Yet it is absolutely true, as noble Lords have already said, that it is somehow thought that to be active in politics is less reputable than, for example, supporting a charitable or voluntary organisation; many of us do that as well. That is exaggerated, underlined and repeated every time one of us contributes something to our local church or favourite charity and gets respect from the tax system for so doing, in exactly the way that the noble Lord, Lord Campbell-Savours, has described. If politics is an honourable activity, why are we not allowing our fellow citizens to recognise that and, in their own way, be more active participants through the gift aid system?
It is not just because of the way in which politics has been supported in recent years by bigger and bigger cheques from smaller and smaller numbers of people, but also because millions of people feel disenchanted by and disconnected from the business of politics, that we have reached such a low reputation in the public mind. It is far more important to engage and incentivise millions of people than to engage and incentivise millions of pounds. In those circumstances, it is perhaps worth reminding your Lordships’ House, in addition to the points already made by my noble friend Lord Hamilton, that the taxpayer already makes a huge contribution to the business of politics. For example, the Royal Mail free delivery of election addresses for every single party and contestant in the European parliamentary election in May will cost the taxpayer something between £30 million and £40 million. The sums that the noble Lord, Lord Campbell-Savours, is referring to are a drop in the ocean compared to that. Yet it is far more likely to engage the individual citizen in the business of politics than the necessity for every single elector to receive a separate delivery from each of the parties.
It is perfectly true that there are already a number of proposals for a wider reform of the funding of political parties. Indeed, last year, I, along with colleagues from two of the other parties, produced a draft Bill that would have incorporated the latest proposals of the Committee on Standards in Public Life on this wider issue. We will not move in that direction between now and the general election but, in this modest way, we could put down a marker that we believe that the actual, practical financial support of our fellow citizens for the business of politics is just as honourable as their support for a charity or a church. It would be a very welcome development.
I feel deeply privileged to belong to such a broad church as is suggested by this amendment. I little thought that I would have the privilege of standing in the same rank as the noble Lord, Lord Hamilton, and the noble Lord, Lord Tyler, but I am utterly sincere in the support that I give to the amendment in the name of the noble Lord, Lord Campbell-Savours. When he very respectably sought to accost me some days ago to support this matter, I had misconceived the situation. I thought he was seeking to place political parties on a charitable basis, which of course would have been utterly improper. The definition of charity, however impractical it may be in the modern period, is well laid down in the statute of Elizabeth I and in the authority of Re Pemsel, which I still remember from my student days.
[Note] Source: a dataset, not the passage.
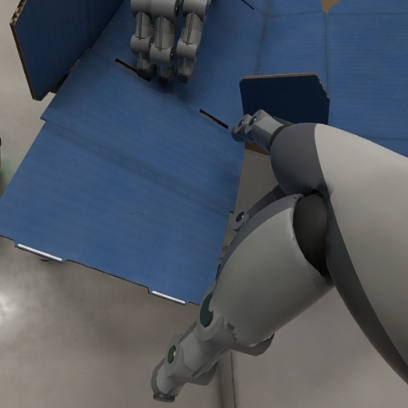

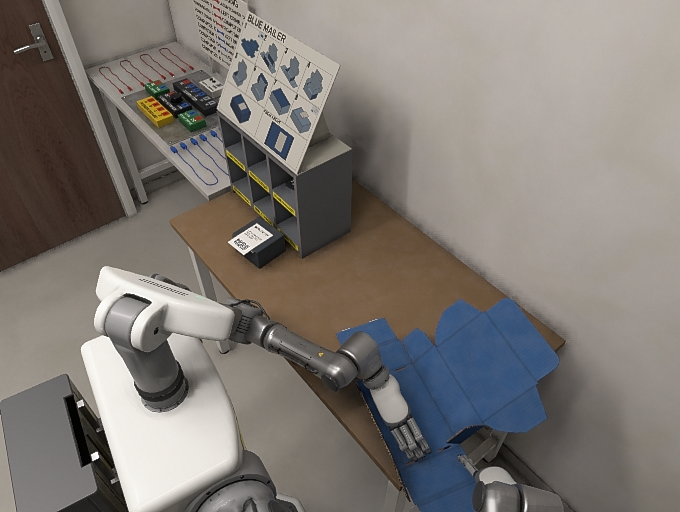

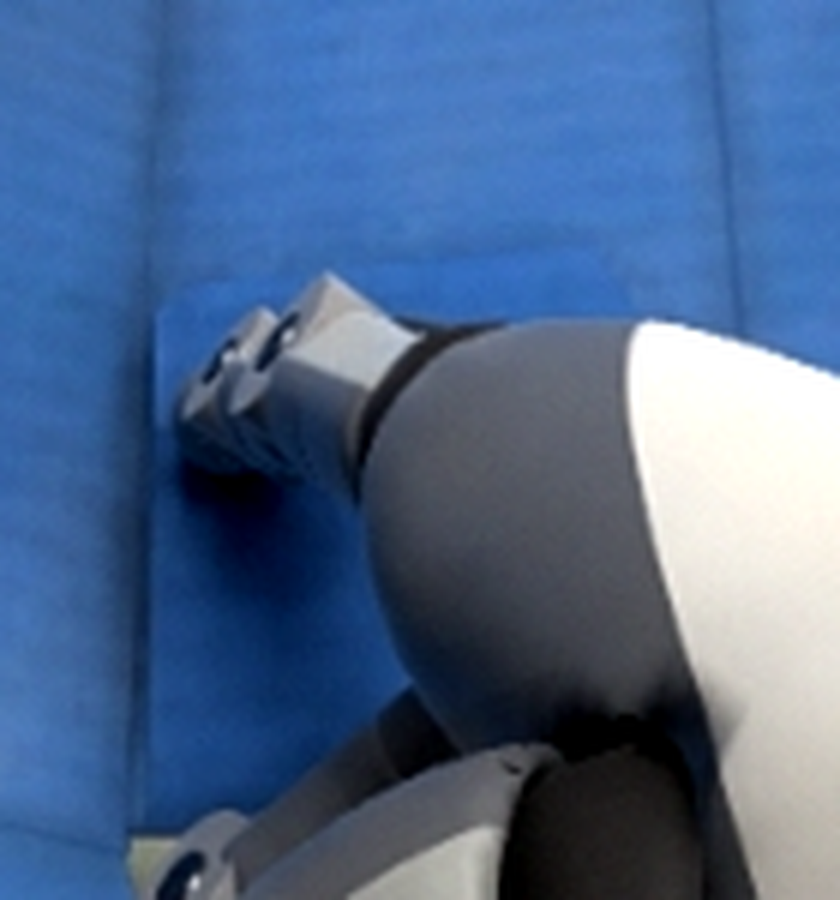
That is not at all what the amendment is about. It is a question of what fuel there should be available in a democracy to any political movement. That fuel, I suggest, is the united will of millions of people, of government, opposition or a third force, or a fourth, for that matter. That fuel is the desire and hopes of millions of individual people, possibly for tens of thousands of different reasons, but it is the amalgam of that united force that gives politics significance.
If you interfere with that system from above by the injection of vast amounts of money, you corrupt that system. It was Oliver Goldsmith, in the 18th century, who had these words:
“Ill fares the land, to hastening ills a prey,
Where wealth accumulates, and men decay”.
In this case, wealth will diminish completely the significance of democratic politics. Now, we will say, “That is highly idealistic and immensely impractical”. It may well be, but we are deeply grateful to the noble Lord, Lord Campbell-Savours, who is a brave, iconoclastic, reforming character and to whom the House owes a great debt.
In America, in the two elections that President Obama has won, it may very well be that there were tactical and highly materialistic reasons why he chose to rely on millions of people rather than on the support of a few wealthy, almighty subjects. Be that as it may, it gave those campaigns impetus and significance. That is exactly what this amendment proposes. It may very well be that the amounts that are mentioned could be debated high and low. That does not matter at all. The significance is that we wish to see politics as an amalgam of millions of people with desires supported, we hope, by the substantial subvention of most of those people.
My Lords, I have always believed that public life is a vocation. I greatly regret the decline in membership of political parties over the nearly 44 years that I have been in the Palace of Westminster; I touched upon that in an earlier amendment today. We do not know the precise figures, but our three major political parties in this country together have probably less than a quarter of the membership of the National Trust. That is a dismal statistic, which we should all take to heart. However, we have to recognise the realities. One of those is that if the proposals of the noble Lord, Lord Campbell-Savours, were adopted—and in principle I support them—they would not have an immediate and enormous transforming influence. I am glad to see him nodding assent.
Of course we are permitted to do that, but at the same time it is not unreasonable to talk about the practicalities. The fact of the matter is that if we have a vote tonight, this amendment will be very heavily defeated. It will not advance the cause. Whereas if we do not have a vote tonight, the statement of the noble Lord, Lord Campbell-Savours, which I believe not to be hyperbole but to be accurate—that there are many, many members of your Lordships’ House who are sympathetic to this point of view—will stand on the record. What will stand on the record if we have a vote is that because of a very, very small number of people, for a variety of reasons—one of them being that this may not be the right vehicle for such an amendment—the figures will not be encouraging to our cause.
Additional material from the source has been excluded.